J「さぁ!!朝ごはん食べてバイト行きますか!!」


T「え…ちょっと待って!!ちゃんと話し……」


J「大丈夫だから。ほら、行くよ。」


ジレンは俺の言葉を遮るようにそう言うとキッチンの方に向かった。


そのあとも俺は朝ごはんを食べる時や、バイトの出勤の時にそれとなく聞いて見ても、ジレンは話をはぐらかし俺の話を聞こうとはしなかった。

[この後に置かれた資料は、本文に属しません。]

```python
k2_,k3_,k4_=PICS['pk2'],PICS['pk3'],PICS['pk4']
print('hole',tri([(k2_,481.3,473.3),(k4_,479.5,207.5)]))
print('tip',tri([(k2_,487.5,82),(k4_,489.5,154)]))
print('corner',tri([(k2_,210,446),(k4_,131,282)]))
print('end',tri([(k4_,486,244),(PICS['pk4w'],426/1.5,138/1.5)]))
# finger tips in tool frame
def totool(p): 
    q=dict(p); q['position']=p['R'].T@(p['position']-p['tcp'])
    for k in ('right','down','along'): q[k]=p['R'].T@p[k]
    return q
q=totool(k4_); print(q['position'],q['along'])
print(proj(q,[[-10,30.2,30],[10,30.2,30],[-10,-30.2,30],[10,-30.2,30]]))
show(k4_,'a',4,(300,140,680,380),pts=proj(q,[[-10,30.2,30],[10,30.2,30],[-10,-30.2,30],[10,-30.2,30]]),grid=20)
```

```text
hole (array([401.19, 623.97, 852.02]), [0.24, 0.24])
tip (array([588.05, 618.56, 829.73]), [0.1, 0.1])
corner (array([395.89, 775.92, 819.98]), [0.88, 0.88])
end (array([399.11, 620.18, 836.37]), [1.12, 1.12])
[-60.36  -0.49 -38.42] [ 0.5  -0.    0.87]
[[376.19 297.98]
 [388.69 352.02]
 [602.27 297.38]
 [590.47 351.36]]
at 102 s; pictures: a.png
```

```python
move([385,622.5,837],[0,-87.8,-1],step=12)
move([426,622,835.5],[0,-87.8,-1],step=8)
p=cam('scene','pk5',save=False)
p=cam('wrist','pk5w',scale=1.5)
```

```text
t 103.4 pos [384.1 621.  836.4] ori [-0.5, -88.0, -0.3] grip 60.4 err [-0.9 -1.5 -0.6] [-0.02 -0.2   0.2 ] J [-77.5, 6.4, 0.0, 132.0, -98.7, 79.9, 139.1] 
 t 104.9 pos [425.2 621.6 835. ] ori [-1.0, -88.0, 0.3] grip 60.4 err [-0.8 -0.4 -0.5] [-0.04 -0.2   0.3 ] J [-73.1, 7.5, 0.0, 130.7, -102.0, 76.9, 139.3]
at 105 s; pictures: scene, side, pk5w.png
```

不思議に思いながらもあまり問い詰めるのもよくないのかなと思い、俺はペットショップを訪れたお客様の接客をこなしていく。


ジレンも無邪気な笑顔でお客様をお見送りをして店内に戻るとたまたま、店先に出てきたニチカさんと何やら話している。


N「まさか本当にウサギだったとはね?」


J「えへへばれちゃいましたね?実は…あの…」


俺は接客しながらニチカさんとジレンの会話に耳を傾け微かに聞こえた言葉…


J「……明日……お休みください……」


え…ジレンが俺に何も言わずに休みを取るの?


まかさ、朝言っていた回復治療をするため?


心配になった俺はお客様の接客が終わると慌ててジレンの元に飛んでいく。


T「明日休むのか?そんなの俺聞いてないんだけど。」


J「ちょっと行くところがあるだけ。家出じゃないから。」


T「もしかして本当に回復治療するの?」


恐る恐るそう聞くとジレンは俺の手をギュッと握った。


J「俺の飼い主がそんな顔するなって。なんなら首輪付ける?」


ジレンはそう言ってふざけるとまた、仕事に戻り…


ジレンは回復治療について詳しく教えてくれる事はなかった。


次の日


朝目覚めるともう、既にジレンはいなくてベッドがやたらと広く感じた。


ひとり寂しく朝ごはんを食べてバイトに向かうと、何故かニチカさんがシャッターの降りたままの店の前で立っている。


T「おはようございます。何やってるんですか?」


N「実はシャッター壊れちゃって開かないんだよ。タケルに電話したけど繋がらなかったから。」


そう言われて俺はいつもスマホを入れているポケットを触るとそこには何もなく、スマホを家に忘れている事を今、ようやく気づいた。


T「家に忘れたっぽいです。」


N「やっぱりwさっき、業者に頼んだら数日は掛かるって言われてね。だから、タケルには申し訳ないけどシャッターも直りそうにないし、しばらく休みってジレンにも伝言お願いできる?」


ニチカさんは困り果てた顔をしてため息を落としながらそう言った。


T「分かりました…でも動物たちのお世話だけでもしましょうか?」


N「大丈夫大丈夫。それは俺ひとりでなんとかするから。」


そう言われた俺は仕方なくまた、来た道を戻りゆっくりと歩いていく。


今日はジレンもお出掛けでいないし、なにしよう。


突然、仕事が休みとなった俺はする事がなくてただフラフラと街を歩く。


するとたまたまた目についたのはスマホショップ。


そうだ…首輪の代わりにジレンにスマホを持たせよう。


スマホを持ってないジレンだから、お出掛けしたら連絡が取れなくて不安になるんだ。


そう思った俺はジレンのためにスマホを購入し、ニヤニヤしながら袋をぶら下げて店から出てくる。


早くジレン帰って来ないかな〜絶対喜ぶ。


なんてそう思っている俺が1番喜んでいて頬が緩んだ。


家に帰ると部屋の掃除と洗濯をしてジレンが着そうな黒い服たちをクローゼットから引っ張り出してきた。


夜には帰ってくるよね?


そう思った俺はジレンのために夜ご飯の準備を鼻歌まじりでする。


よーし!出来た!あとはジレンの帰りを待つだけ。


夕方には夜ご飯の支度を終えて、俺はチラチラと雪が舞うベランダを覗いてみてはジレンの帰り待ってみたり、ジレンのスマホの設定などをして時間を過ごしていた。


チラッと時計を見れば、いつの間にか時間は過ぎていて時計の針は9時を示している。


遅いな…夜ご飯食べてくるのかな…?


せっかく作ったのに…夜ご飯いらないならいらないって言ってよ。


ってスマホがないから連絡出来ないのか。


なんてまるで新妻みたいな事を思いながら、俺は少し不貞腐れて頬を膨らませていた。